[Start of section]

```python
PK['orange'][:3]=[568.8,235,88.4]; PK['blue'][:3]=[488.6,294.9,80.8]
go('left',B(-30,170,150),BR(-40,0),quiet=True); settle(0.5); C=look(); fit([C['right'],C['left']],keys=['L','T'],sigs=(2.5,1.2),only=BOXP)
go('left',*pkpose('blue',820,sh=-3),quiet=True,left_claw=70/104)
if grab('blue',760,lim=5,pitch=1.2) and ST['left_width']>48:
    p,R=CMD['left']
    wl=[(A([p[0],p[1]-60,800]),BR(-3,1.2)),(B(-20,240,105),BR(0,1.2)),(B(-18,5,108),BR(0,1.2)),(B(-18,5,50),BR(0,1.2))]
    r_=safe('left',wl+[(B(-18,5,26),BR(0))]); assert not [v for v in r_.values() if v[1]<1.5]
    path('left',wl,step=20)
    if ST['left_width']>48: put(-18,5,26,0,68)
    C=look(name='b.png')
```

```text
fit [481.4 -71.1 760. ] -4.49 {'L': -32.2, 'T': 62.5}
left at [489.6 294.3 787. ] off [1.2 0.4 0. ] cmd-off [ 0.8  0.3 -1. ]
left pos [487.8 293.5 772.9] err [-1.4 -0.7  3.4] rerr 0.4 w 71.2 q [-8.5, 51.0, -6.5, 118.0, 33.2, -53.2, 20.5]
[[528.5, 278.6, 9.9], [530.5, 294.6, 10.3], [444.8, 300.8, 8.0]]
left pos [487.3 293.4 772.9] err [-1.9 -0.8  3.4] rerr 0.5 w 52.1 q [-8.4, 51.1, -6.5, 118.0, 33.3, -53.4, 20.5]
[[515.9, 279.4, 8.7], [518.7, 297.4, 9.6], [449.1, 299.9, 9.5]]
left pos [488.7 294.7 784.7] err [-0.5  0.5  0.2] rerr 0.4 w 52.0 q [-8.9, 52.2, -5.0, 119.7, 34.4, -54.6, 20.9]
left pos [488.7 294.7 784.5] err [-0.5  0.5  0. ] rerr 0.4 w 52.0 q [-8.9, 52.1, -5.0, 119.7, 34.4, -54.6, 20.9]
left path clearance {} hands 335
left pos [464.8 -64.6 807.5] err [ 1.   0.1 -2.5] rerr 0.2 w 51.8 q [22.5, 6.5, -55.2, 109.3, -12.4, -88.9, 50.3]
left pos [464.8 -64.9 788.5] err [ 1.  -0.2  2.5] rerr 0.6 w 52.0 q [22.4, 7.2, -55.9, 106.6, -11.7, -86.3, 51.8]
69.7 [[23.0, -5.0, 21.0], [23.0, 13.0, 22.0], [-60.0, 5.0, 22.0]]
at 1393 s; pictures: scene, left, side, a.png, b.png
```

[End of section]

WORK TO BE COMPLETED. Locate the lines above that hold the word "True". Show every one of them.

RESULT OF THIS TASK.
go('left',B(-30,170,150),BR(-40,0),quiet=True); settle(0.5); C=look(); fit([C['right'],C['left']],keys=['L','T'],sigs=(2.5,1.2),only=BOXP)
go('left',*pkpose('blue',820,sh=-3),quiet=True,left_claw=70/104)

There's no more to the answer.